Nükleer santrallerin yarattığı başka bir tehlikeye daha dikkat çeken Demircan, “Öte yandan nükleer santrallerde meydana gelecek bir patlama ihtimali de göz önünde bulundurulmalı. Çünkü santrallerde gerçekleşecek olası bir patlama neredeyse nükleer silah kullanımının sebep olacağı etkiye benzer boyutta bir etki yaratabilir.
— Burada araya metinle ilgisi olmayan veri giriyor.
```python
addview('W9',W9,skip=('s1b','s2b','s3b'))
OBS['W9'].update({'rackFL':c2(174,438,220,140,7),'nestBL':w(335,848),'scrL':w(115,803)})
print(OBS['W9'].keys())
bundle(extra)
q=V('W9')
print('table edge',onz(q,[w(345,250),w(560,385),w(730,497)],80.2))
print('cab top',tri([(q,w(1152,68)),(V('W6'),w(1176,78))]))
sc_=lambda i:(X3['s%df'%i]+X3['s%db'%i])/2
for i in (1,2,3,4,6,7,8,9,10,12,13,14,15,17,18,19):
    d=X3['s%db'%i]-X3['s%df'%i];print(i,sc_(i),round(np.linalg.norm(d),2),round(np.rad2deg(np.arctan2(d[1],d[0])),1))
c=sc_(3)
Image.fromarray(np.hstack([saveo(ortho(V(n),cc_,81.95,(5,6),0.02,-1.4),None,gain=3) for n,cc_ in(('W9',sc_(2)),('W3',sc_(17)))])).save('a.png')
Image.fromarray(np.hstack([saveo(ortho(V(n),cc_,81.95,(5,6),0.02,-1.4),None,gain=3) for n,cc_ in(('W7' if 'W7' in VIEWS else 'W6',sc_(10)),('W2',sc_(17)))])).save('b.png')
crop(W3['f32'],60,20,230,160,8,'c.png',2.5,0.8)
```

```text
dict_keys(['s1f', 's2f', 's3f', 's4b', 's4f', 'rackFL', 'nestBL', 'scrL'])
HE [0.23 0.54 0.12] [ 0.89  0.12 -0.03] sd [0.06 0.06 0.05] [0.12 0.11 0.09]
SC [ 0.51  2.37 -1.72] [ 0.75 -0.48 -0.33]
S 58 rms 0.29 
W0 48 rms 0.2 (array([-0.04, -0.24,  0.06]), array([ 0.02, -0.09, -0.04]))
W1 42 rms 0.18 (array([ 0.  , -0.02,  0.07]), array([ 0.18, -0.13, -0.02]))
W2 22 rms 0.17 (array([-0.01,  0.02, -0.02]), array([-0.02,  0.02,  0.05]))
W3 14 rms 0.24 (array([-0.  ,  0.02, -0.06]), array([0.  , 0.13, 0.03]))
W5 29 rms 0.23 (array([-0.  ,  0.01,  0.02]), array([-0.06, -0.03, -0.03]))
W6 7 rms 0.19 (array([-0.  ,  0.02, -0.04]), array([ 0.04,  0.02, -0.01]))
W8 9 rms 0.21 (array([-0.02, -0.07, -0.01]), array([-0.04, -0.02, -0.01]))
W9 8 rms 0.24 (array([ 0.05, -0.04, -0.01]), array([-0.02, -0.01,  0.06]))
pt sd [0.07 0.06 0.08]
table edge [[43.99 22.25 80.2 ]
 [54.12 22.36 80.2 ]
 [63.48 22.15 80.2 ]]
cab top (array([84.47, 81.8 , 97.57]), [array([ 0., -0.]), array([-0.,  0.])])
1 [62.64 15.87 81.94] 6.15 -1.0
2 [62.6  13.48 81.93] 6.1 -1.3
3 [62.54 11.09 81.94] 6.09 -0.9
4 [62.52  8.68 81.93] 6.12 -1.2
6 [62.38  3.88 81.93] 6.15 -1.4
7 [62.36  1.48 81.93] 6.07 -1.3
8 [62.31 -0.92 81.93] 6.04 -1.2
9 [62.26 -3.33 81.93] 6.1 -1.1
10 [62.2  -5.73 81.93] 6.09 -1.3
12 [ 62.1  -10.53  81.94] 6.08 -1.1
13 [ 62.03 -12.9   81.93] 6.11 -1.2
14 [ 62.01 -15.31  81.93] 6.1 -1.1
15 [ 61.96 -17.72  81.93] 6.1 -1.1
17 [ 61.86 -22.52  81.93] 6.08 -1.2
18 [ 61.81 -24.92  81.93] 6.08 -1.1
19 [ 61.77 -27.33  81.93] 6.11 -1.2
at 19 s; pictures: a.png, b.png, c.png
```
Bunu Çernobil ve Fukuşima facialarında da deneyimledik.” diyor.

‘İmzacılardan yalnızca Brezilya ve Meksika’nın nükleer santrali var’

TPNW’yi imzalayan ülkeler arasında yalnızca Brezilya ve Meksika‘nın operasyonda nükleer santrali bulunduğuna Bangladeş’in ise kurma hazırlığı içinde olduğuna değinen Demircan, ticari nükleer santral sahibi ülkelerin bu anlaşmayı imzalamamış olmasını nükleer silah-santral bağlamını daha gerçekçi düşünmemizi gerektirdiği değerlendirmesinde bulunuyor.

Ticari nükleer santral sahibi olmaya aday ülkelerden biri olarak 1970 yılında imzalayarak 1979 yılında parlamentoda onaylanmasıyla yürürlüğe giren NPT’nin yeterli olmadığını söyleyen Demircan sözlerine şu şekilde devam ediyor:

Şayet bu anlaşma yeterli olsaydı TPNW’ye ihtiyaç duyulmazdı kaldı ki, NPT’nin fikir olarak ortaya çıkışı bugün dünya genelinde nükleer silahların yarısından çoğuna sahip ABD ile SSCB’nin nükleer silah sahipliğinde zirvede kalmasını garantilemekti.

Türkiye için ne anlama geliyor?

Pınar Demircan, TPNW’nin yürürlüğe girmiş olmasıyla NATO müttefiki olarak İncirlik ve Kürecik‘teki  ABD üslerinde 50 civarında nükleer silah başlığı bulundurmasına izin veren Türkiye’nin pozisyonunun artık rahatlıkla suç ortaklığı olarak okunabileceğine işaret ediyor.

Açıklamasının devamında Demircan, “Özellikle Akkuyu ve Sinop’ta nükleer santral kurma sürecindeki Türkiye’nin ihtiyacı yalnızca elektrik enerjisi üretimi ise bir an önce TPNW’yi imzalamak konusunda bir çekincesinin olmaması gerekir. Bu nedenle bizler Türkiye kamuoyu olarak ülkenin jeopolitik konumu gereği tehditlere de açık olduğunu göz önüne alarak hükümetin bu anlaşmaya imza atmasını talep etmeliyiz” önerisinde bulunuyor.